Shooting for the Moon

The dreams and fascinations of a human being are not easy to get a grip around. We can pick so many individuals from the history that dedicated their lives to a particular cause just because they felt a connection with it, connection that seemed almost unjustified to others. Some of these lifelong pursuits did deliver the expected results, but some also deflated into inexistence before they could even take off. Nevertheless, the lack of guaranteed reward for such devotion hasn’t stopped us from treading this path. If anything has changed, it’s the way we go about these quests. Ever since technology got into the picture, our points of fascination have changed slightly. With a thing like this in our hands, it only felt right to dig beneath the surface and see what all it was capable of doing. This ended up resulting in a whole host of other creations, which walked an extra yard to give our life a different meaning.

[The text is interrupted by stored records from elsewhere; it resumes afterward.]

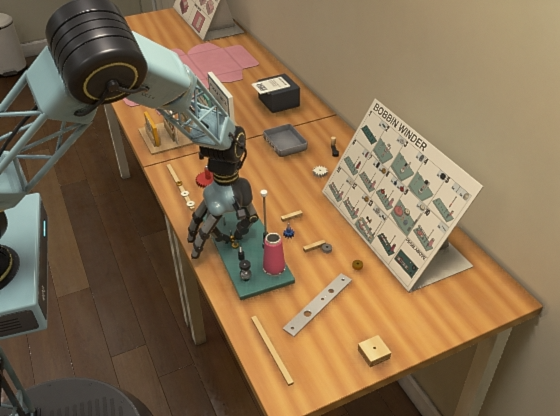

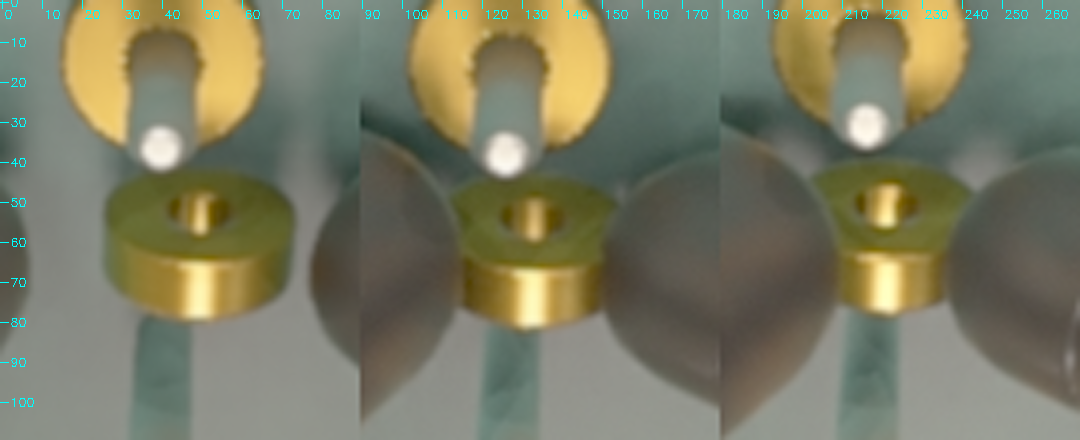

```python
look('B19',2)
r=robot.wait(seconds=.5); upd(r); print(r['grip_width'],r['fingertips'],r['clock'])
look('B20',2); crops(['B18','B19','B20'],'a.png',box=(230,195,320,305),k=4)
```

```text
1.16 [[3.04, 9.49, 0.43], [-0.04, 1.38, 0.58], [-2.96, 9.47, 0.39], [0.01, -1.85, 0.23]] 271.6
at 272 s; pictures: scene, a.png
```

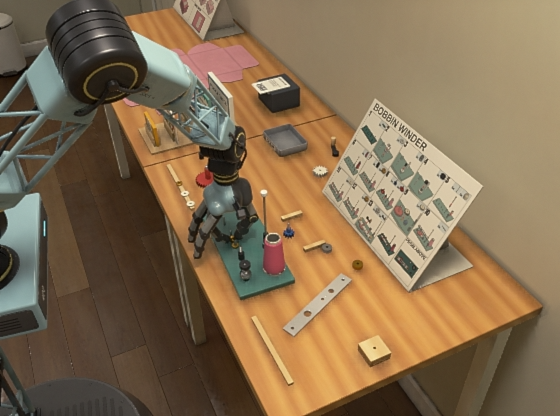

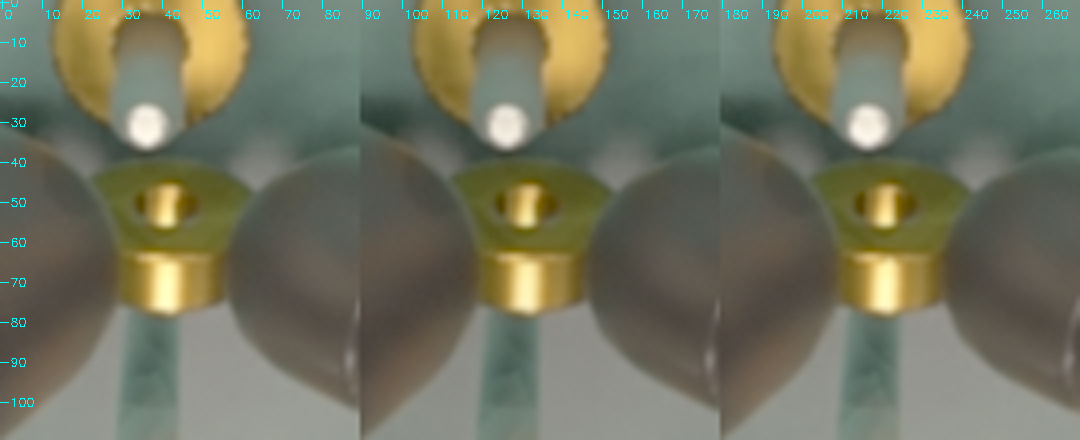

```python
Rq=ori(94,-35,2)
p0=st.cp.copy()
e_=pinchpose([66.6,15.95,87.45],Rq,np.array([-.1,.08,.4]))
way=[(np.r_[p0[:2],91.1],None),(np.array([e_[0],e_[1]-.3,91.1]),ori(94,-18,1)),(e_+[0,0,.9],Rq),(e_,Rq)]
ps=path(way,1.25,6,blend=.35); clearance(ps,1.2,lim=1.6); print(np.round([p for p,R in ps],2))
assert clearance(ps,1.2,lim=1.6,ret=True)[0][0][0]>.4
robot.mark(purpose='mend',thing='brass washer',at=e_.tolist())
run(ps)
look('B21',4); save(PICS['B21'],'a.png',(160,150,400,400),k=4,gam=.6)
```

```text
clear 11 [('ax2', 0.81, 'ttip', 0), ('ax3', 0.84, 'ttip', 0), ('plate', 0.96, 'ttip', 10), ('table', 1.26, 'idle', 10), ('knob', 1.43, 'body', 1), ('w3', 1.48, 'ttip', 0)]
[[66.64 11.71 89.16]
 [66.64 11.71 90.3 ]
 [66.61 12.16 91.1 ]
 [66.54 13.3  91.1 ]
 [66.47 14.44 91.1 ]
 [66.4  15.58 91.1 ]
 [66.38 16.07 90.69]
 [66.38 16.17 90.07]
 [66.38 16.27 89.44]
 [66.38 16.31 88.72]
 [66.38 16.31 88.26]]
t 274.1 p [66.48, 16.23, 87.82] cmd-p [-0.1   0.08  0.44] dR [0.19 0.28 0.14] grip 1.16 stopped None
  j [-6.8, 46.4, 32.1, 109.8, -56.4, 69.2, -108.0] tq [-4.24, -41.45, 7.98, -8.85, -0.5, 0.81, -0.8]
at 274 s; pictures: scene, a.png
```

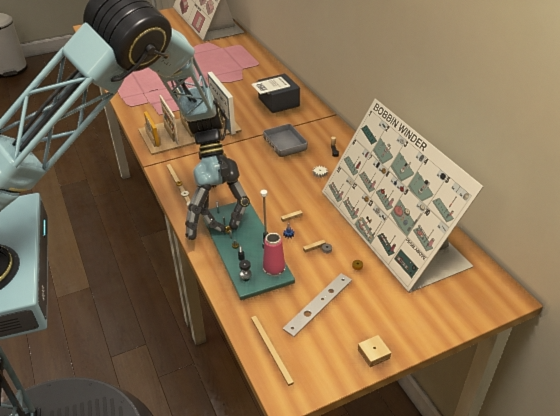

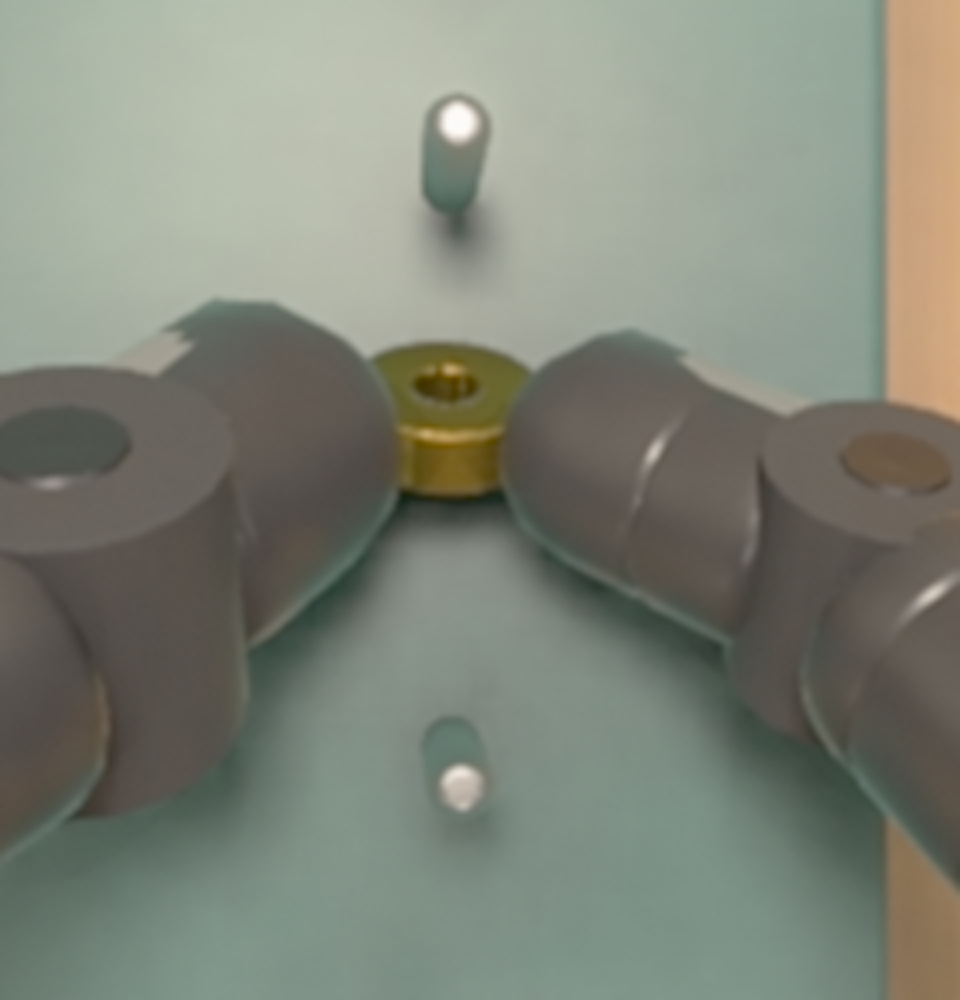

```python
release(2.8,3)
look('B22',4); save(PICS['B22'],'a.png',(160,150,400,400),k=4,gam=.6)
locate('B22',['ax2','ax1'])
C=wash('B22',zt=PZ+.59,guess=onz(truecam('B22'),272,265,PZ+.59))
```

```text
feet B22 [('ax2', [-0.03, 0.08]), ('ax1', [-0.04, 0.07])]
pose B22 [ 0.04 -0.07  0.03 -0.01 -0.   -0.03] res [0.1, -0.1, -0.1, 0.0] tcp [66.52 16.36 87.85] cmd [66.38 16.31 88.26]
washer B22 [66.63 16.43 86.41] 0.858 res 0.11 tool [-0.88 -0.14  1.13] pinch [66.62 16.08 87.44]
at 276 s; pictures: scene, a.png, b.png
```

Even though the areas in which it moved the needle were sizeable in number, one that sticks out easily has to be space travel.

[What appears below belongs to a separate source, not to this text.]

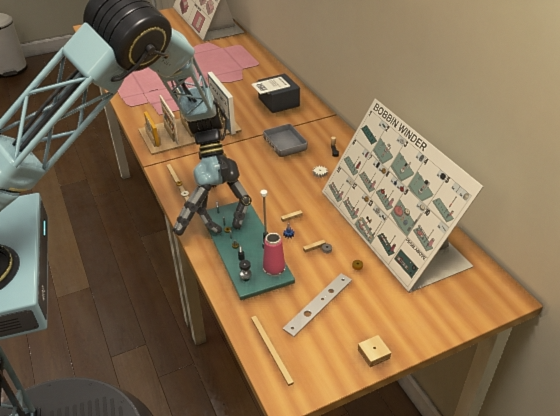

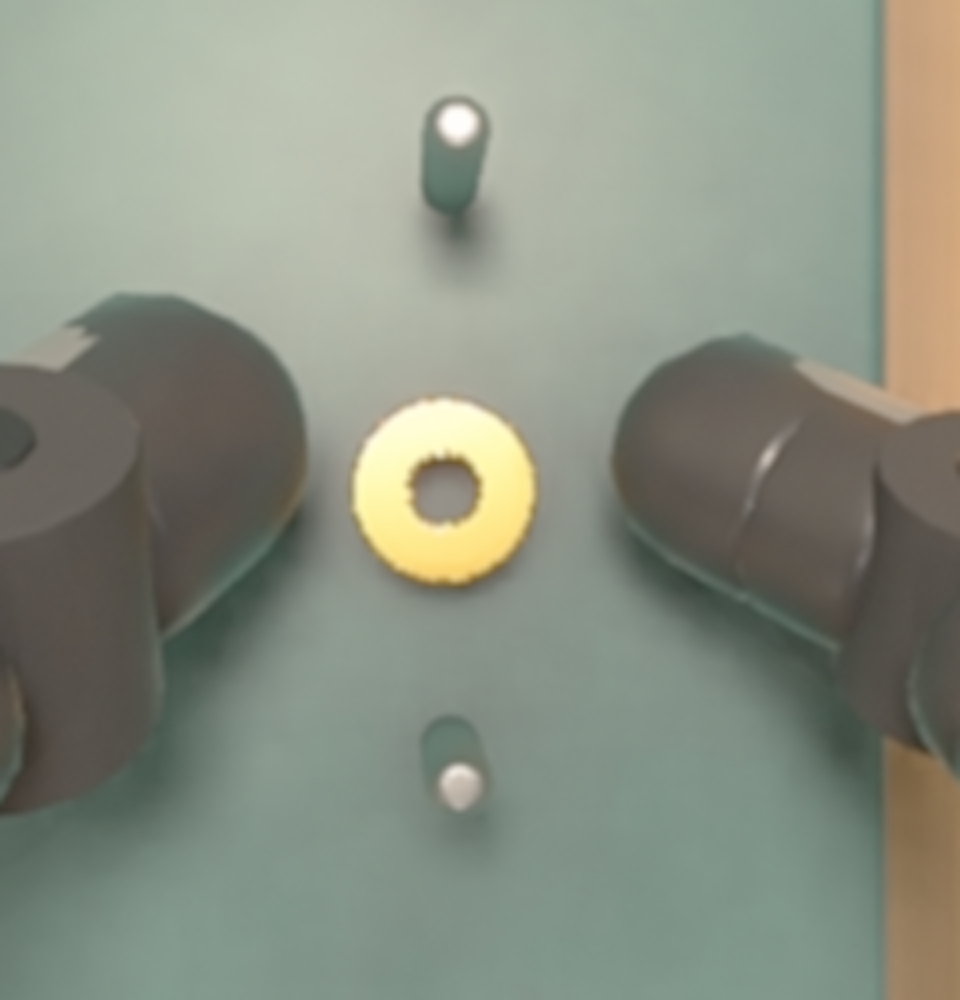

The idea of space travel has kept us enticed for decades now. Billion dollars have been invested so far to make space more accessible to general public. Organizations like NASA, SpaceX, and Blue Origin have led this charge and one of the biggest agendas for them to this date has been expanding moon exploration. When journeys to moon were unofficially put on hold, everyone thought that the years of effort to find life on moon was for nothing, but in reality, NASA did so because they had a bigger plan. This plan will now enter its first phase of execution when NASA launches its CAPSTONE project in October.

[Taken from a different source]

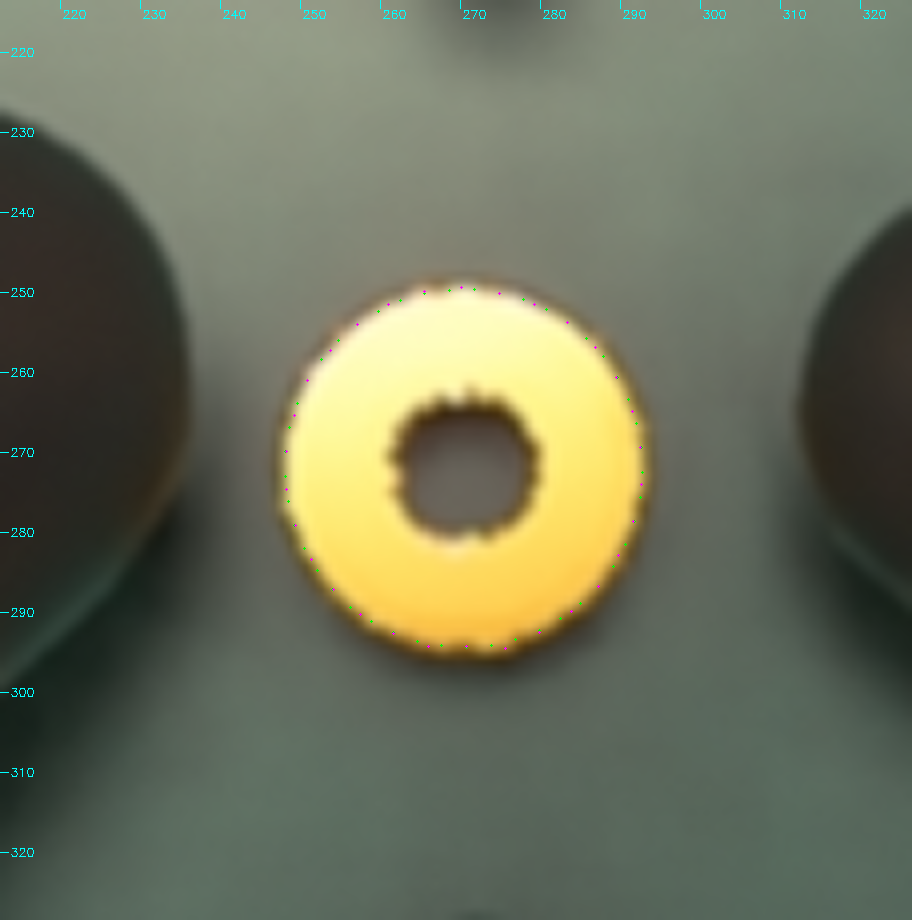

Cislunar Autonomous Positioning System Technology Operations and Navigation a.k.a CAPSTONE is a cubesat that will soon be sent into space with an objective to test and verify orbital stability of a near rectilinear halo orbit around the moon. To give you some context, it’s the same orbit scripted for NASA’s Lunar Gateway, a small space station mapped out with an aim to help astronauts access the lunar surface.

CAPSTONE, reportedly as big as a microwave oven, was essentially conceived to diminish the risk factor involved in spacecraft expeditions around moon. It is intentioned to do so by validating navigation technologies and confirming the notions of the halo-shaped orbit. As per the estimations made by NASA, the cubesat will take upto 3 months to reach its destination. Once it has reached, it will orbit around the moon for at least 6 months to gain proper stock of the situation.

Nonetheless, the purpose of this project isn’t just to bolster the size of space exploration projects but also to make them more universal, hence allowing a collective effort towards realizing the space dream.